Specifically, there is a quadratic function relationship between the misalignment amount of tabs on the experimental cathode electrode or of tabs on the production cathode electrode 3 and the embossing pressure; and the misalignment amount of the tabs on the experimental cathode electrode is set to be represented as z₁, the embossing pressure is set to be represented as x, where the misalignment amount z₁ of the tabs on the cathode electrode 3 and the embossing pressure x satisfy: z₁=fx²+gx+h, where f, g, h represent at least relation constants corresponding to a material of the production cathode electrode.

In this embodiment, the misalignment amount of the tabs on the experimental cathode electrode is set to be represented as z₁, the embossing pressure is set to be represented as x, and there is a quadratic function relationship between the misalignment amount of tabs on the experimental cathode electrode and the embossing pressure x. The misalignment amount z₁ of the tabs on the cathode electrode 3 and the embossing pressure x satisfy: z₁=fx²+gx+h, where f, g, h represent at least relation constants corresponding to the material of the experimental cathode electrode and the forgoing parameters. According to z₁=fx²+gx+h and the minimum value (i.e., zero) of the misalignment amount z₁ of the tabs on the experimental cathode electrode 3, a determined value of the embossing pressure x, that is required to be provided by the rolling device 60 to the production cathode electrode 3, can be obtained, such that misalignment amount z₁ of tabs of the wound cell 10 is equal to zero. At the same time, a determined value of the embossing depth y can be obtained according to the determined value of the embossing pressure x, so that different determined values of surpluses between different cathode tabs on the production cathode electrode 3 can be obtained according to the winding parameters L₁, L₂, L₃, R₁, and R₂.
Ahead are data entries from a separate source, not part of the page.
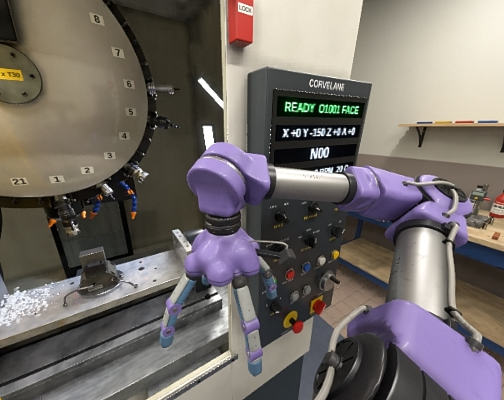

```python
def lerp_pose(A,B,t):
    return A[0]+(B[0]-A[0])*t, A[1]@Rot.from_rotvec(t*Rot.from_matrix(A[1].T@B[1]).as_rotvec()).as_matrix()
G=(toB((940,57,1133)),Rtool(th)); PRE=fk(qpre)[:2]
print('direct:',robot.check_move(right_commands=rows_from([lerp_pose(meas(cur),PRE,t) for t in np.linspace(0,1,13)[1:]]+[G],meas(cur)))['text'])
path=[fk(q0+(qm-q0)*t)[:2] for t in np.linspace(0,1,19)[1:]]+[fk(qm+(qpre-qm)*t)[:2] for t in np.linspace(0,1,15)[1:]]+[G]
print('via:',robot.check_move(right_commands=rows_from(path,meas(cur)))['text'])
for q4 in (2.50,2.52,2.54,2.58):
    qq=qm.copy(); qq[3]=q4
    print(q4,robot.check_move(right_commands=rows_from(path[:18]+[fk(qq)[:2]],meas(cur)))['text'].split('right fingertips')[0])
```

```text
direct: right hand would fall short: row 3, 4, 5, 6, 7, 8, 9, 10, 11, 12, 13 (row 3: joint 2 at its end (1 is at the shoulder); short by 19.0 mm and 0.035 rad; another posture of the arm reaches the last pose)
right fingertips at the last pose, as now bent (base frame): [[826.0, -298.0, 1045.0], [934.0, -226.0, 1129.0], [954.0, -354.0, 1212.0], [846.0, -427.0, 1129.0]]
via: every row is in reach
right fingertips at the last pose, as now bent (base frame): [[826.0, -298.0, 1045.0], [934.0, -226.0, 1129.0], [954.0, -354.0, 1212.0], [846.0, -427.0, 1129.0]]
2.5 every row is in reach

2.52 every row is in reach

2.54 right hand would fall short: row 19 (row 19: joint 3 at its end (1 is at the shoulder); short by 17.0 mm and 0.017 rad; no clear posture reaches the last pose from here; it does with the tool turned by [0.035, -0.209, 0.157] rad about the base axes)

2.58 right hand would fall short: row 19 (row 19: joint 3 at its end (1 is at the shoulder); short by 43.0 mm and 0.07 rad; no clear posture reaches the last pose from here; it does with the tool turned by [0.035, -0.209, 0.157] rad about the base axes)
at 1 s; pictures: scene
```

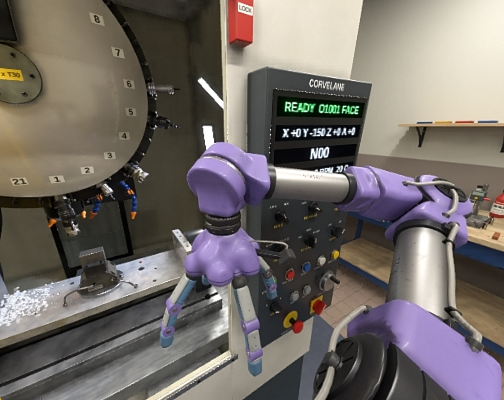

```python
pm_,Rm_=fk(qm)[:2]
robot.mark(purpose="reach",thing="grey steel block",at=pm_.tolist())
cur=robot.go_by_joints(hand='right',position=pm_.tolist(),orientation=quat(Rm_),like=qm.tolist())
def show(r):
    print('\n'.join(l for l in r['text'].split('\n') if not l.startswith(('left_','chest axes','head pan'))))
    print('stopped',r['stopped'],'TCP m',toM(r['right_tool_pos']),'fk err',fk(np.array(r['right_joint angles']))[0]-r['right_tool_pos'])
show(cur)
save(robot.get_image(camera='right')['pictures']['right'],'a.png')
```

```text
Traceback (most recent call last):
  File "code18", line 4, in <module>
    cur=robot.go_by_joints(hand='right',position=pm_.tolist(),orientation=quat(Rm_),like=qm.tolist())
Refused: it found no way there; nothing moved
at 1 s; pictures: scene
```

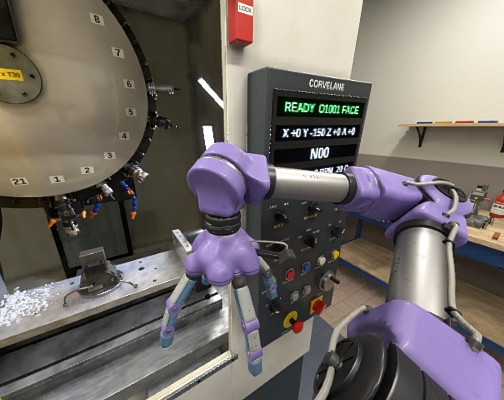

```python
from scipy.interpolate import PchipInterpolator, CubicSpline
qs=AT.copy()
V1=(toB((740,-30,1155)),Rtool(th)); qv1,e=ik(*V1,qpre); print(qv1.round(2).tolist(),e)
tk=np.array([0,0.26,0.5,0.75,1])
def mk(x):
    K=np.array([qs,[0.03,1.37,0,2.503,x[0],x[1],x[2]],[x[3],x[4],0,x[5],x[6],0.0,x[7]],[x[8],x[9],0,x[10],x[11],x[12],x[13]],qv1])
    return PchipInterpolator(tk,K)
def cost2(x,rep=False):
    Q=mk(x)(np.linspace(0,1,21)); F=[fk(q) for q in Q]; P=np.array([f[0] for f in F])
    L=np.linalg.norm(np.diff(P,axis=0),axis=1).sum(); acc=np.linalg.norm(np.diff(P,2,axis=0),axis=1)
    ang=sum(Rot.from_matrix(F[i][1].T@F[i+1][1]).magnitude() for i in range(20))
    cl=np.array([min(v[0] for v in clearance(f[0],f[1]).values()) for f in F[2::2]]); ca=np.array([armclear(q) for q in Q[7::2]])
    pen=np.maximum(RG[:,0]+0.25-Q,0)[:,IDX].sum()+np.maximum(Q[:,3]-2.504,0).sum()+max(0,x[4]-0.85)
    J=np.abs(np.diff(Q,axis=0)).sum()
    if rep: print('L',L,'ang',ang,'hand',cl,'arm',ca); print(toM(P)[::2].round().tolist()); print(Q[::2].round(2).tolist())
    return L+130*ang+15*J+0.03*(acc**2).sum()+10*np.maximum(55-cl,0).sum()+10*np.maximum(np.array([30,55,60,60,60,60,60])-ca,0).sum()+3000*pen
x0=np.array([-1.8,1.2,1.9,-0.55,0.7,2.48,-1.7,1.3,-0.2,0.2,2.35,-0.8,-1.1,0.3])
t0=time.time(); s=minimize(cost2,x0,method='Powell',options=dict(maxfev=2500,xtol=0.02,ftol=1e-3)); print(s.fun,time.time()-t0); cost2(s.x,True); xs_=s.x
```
Further, according to the relation constants corresponding to the material of the experimental cathode electrode and the forgoing parameters, a relationship between the misalignment amount z₁ of the tabs on the cathode electrode 3 and the embossing pressure x is obtained and satisfies: z₁=−11526 x²+539.27x+89.426. In addition, a regression equation of the relationship satisfies: R²=99.45%, indicating a high degree of correlation. Therefore, the corresponding values of the misalignment amount z₁ of the tabs on the experimental cathode electrode or of the tabs on the production cathode electrode 3 and the embossing pressure x have a relatively small error.
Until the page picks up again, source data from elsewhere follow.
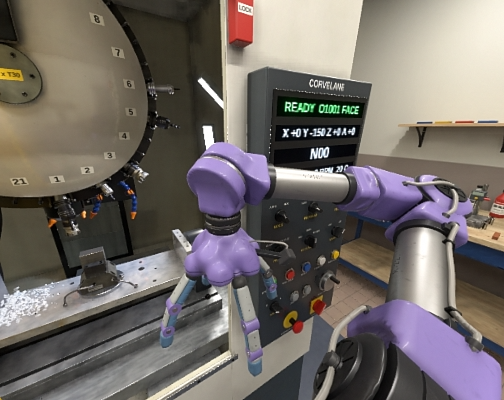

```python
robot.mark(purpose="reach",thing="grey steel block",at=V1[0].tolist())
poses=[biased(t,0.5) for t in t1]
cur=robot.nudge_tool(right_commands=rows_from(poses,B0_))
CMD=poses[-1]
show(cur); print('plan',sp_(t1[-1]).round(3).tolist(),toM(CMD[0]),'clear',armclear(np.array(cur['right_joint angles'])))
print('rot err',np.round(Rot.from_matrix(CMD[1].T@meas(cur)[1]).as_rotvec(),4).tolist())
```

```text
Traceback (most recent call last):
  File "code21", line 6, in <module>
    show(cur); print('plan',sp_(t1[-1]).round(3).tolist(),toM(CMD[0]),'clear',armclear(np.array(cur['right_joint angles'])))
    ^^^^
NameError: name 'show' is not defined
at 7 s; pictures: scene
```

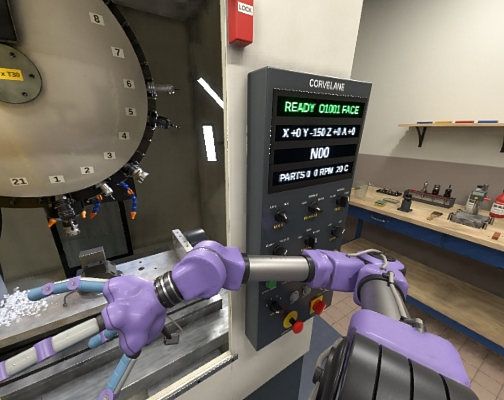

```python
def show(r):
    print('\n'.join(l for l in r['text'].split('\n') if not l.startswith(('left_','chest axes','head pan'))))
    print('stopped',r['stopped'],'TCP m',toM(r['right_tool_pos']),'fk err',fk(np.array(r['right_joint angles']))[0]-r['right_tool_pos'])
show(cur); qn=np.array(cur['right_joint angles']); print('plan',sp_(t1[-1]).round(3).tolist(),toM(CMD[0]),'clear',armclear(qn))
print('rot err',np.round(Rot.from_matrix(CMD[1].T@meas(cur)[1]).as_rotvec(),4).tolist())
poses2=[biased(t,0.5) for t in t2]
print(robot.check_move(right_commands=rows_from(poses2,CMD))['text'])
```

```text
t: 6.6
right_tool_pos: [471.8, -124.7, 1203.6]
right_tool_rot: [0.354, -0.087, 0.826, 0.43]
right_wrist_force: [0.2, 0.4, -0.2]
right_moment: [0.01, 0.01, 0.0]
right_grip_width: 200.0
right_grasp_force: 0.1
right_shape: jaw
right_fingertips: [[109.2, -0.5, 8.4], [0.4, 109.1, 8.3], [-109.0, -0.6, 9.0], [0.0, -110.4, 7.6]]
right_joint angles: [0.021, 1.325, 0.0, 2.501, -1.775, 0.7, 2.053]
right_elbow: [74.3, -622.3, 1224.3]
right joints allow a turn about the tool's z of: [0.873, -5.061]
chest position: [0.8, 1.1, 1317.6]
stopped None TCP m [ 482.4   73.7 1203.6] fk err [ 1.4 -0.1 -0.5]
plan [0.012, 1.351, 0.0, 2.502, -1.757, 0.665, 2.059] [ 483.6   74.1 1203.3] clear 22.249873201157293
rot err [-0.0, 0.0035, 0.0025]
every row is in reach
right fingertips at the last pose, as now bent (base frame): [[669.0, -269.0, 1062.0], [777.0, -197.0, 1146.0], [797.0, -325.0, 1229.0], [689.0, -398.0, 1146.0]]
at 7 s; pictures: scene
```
Referring to FIG. 24, FIG. 24 is schematic flow chart of obtaining a correspondence between a misalignment amount of anode tabs and an embossing pressure according to another embodiment of the disclosure.
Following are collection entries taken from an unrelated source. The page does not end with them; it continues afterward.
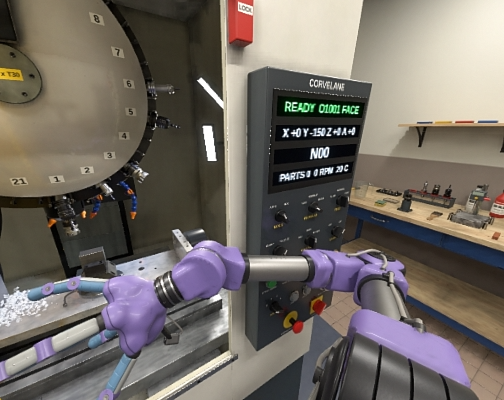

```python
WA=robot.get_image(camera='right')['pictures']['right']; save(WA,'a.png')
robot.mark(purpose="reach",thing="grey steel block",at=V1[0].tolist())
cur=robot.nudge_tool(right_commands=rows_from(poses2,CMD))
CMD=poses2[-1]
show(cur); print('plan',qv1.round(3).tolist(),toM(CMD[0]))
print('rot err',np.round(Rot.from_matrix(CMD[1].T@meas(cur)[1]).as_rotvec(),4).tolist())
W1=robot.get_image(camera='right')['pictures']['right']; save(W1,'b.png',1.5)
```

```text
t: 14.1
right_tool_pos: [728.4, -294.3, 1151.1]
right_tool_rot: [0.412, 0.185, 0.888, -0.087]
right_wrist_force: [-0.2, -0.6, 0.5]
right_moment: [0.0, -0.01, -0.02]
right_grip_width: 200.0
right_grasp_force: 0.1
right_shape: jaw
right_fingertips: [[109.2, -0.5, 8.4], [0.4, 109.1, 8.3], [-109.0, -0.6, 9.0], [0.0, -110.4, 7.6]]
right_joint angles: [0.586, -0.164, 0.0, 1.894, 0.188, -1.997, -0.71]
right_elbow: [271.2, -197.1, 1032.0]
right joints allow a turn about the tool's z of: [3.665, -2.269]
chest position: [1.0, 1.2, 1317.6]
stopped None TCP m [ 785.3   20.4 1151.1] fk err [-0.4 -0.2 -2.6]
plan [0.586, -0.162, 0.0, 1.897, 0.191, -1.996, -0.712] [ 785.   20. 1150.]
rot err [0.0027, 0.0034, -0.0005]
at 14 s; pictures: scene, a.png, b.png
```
In one embodiment, in order to make anode electrode tabs on the production anode electrode 5 to be aligned with each other after the winding, the following operations are carried out.

At S151, multiple sets of different embossing depths required to be formed by the rolling device on multiple sets of experimental anode electrodes are obtained according to the winding parameters of the winding device 40 and multiple sets of different surpluses of the experimental cathode electrodes.

At S152, multiple sets of different embossing pressures required to be applied by the rolling device 60 to the multiple sets of experimental anode electrodes are obtained according to the multiple sets of different embossing depths required by the multiple sets of experimental anode electrodes.

At S153, multiple sets of misalignment amounts of tabs on the multiple sets of experimental anode electrodes after winding are obtained by applying the multiple sets of different embossing pressures required respectively to the multiple sets of experimental anode electrodes.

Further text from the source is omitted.